L'analisi conferma che sono in aumento produzione e vendita di tutti i tipi di arma, dalle leggere all'atomica. Un fenomeno che, secondo gli esperti, dipende dal fatto che gli Stati sono ormai convinti che, per vincere le guerre, servano arsenali sempre più ricchi e potenti. Allarmante il fatto che tra i sei Paesi massimi esportatori, cinque siano i membri permanenti del Consiglio di sicurezza Onu. Una contraddizione, come evidenzia Paolo Beccegato, vicedirettore Caritas italiana, dal momento che "il Consiglio fu concepito per farsi protettore della pace e dei diritti umani fondamentali nel mondo".
In testa, gli Stati Uniti col 34,0%, seguiti da Russia (22,0%), Francia (6,7%), Germania (5,8%), Cina (5,7%) e Regno Unito (4,8%). Poi Israele e Spagna con entrambi il 2,9%, quindi l'Italia col 2,5%. Tra i principali importatori invece Arabia Saudita, Emirati Arabi, Australia, Iraq e Pakistan. Paesi che contribuiscono ad alimentare i conflitti in Yemen, Nord Africa e Medio Oriente.

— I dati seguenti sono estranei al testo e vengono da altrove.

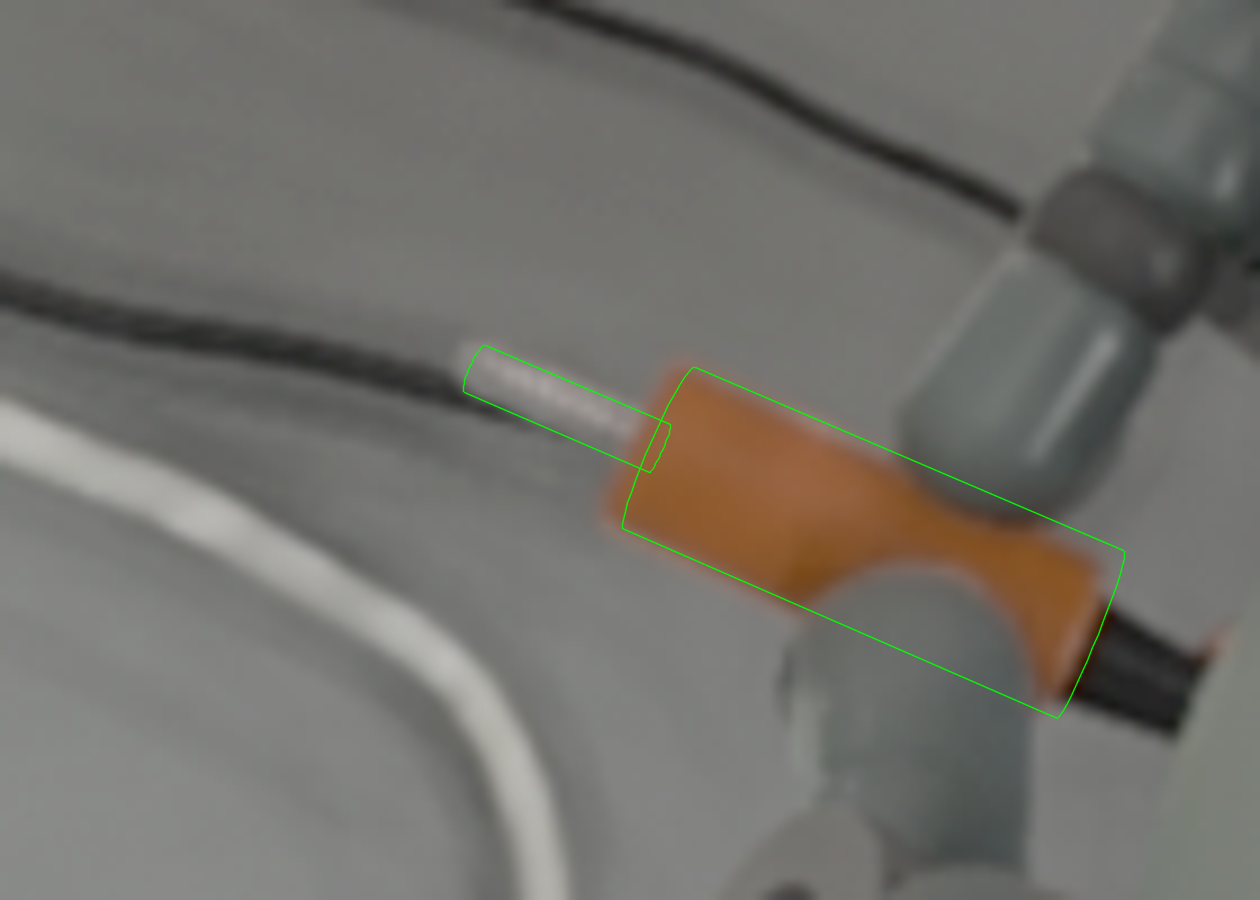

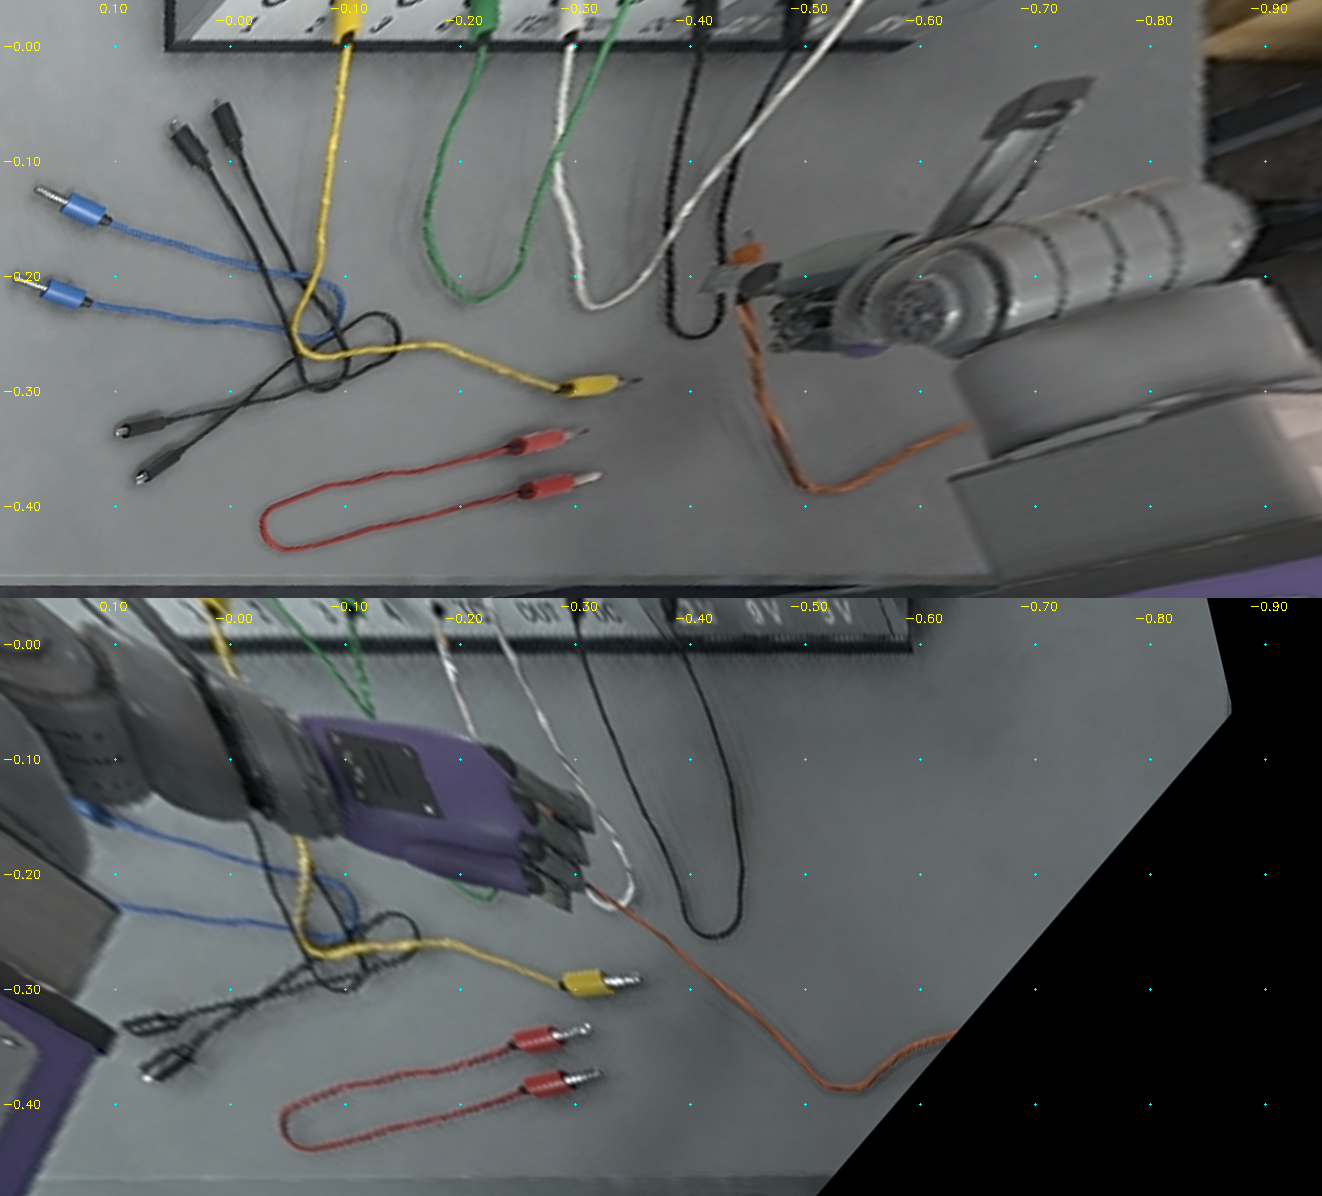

Il report conferma poi con forza un binomio già noto agli studiosi: la povertà è più diffusa nei Paesi in cui si combatte, così come viceversa, laddove sono più drammatici recessione, diseguaglianze e scarso accesso a fonti di reddito risulta altamente più probabile scivolare nei conflitti.
Per contrastare la povertà, osserva ancora Beccegato, diventa allora "fondamentale ragionare sulle dinamiche alla base della guerra e incoraggiare buone politiche, oltre che fornire aiuti".

Infine, il report si concentra sull'impatto dei cambiamenti climatici su guerre e migrazioni – l'Onu stima in 250 milioni i migranti e in oltre 70 milioni i rifugiati e gli sfollati.